Thinking, Asking Questions, Planning...
  • In the car one day, we were listening to a story on NPR about the foster care system. The interviewer mentioned that the guest had been a foster mom for more than a quarter century. I kept listening for a couple of minutes, and then P said this: "A quarter century would be 25 years. Because I know half of 100 is 50. And the sound on my computer goes up to 50, and when it's exactly halfway up it's on 25. [She told me later she knew it was exactly halfway because she could see it on two different scales, one showing 50 out of 100 and one showing 25 out of 50.] And half of 5 is two and a half, and if you imagine each of those ones is a ten, then the half is five, and that makes 25." I was tickled to hear all this -- it's not how I would have taught it (except maybe the last part), and she connected it all together on her own. I asked her later how she knew half of five was two and a half. Her answer: "Well, it wouldn't be fair if one person got three and the other got two, so each should get two and a half." Spoken like a big sister who needs to know these things!
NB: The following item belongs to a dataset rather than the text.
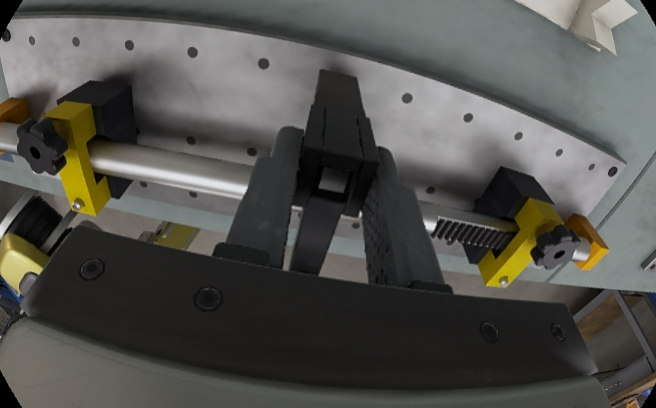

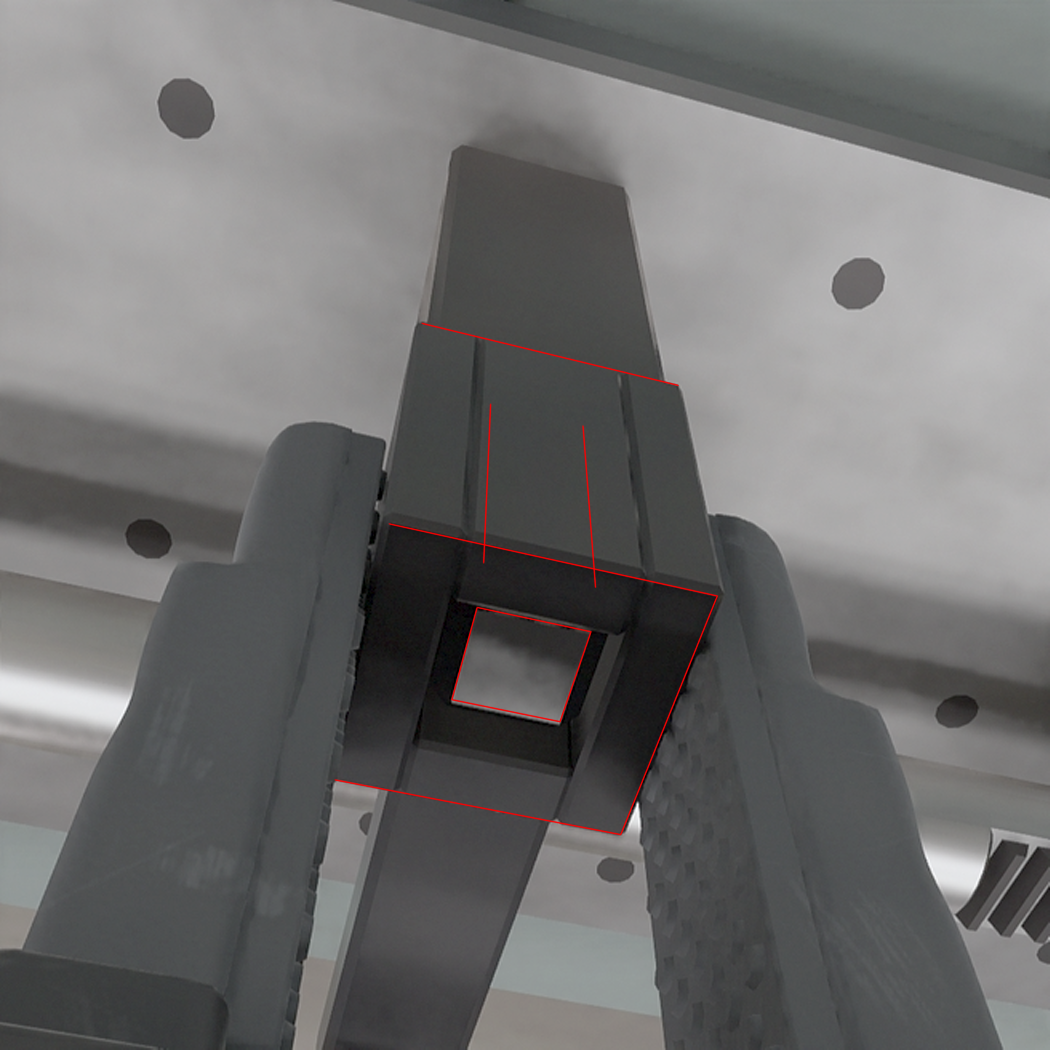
  • Again in the car, P asked about the GPS display (miles to next turn):
    - That three point four there, how do you say that?
    - I'm not sure what you mean. I'd say three point four.
    - Yes, but what does it mean?
    - Oh, it means 3 and four tenths. If there were another number, like three point four five, that would be hundredths: three and 45 hundredths.
    I say a little about how UnschoolerDad and I sometimes talk about short times in milliseconds, which are like three decimal places. 100 milliseconds is one tenth of a second.
    P is quiet a moment, then says:
    - I just realized something. One in ten is the same as ten in a hundred is the same as a hundred in a thousand.
    - Yep, that's right. (I went on a bit more about equivalent fractions, but she had moved on, so I let it go.)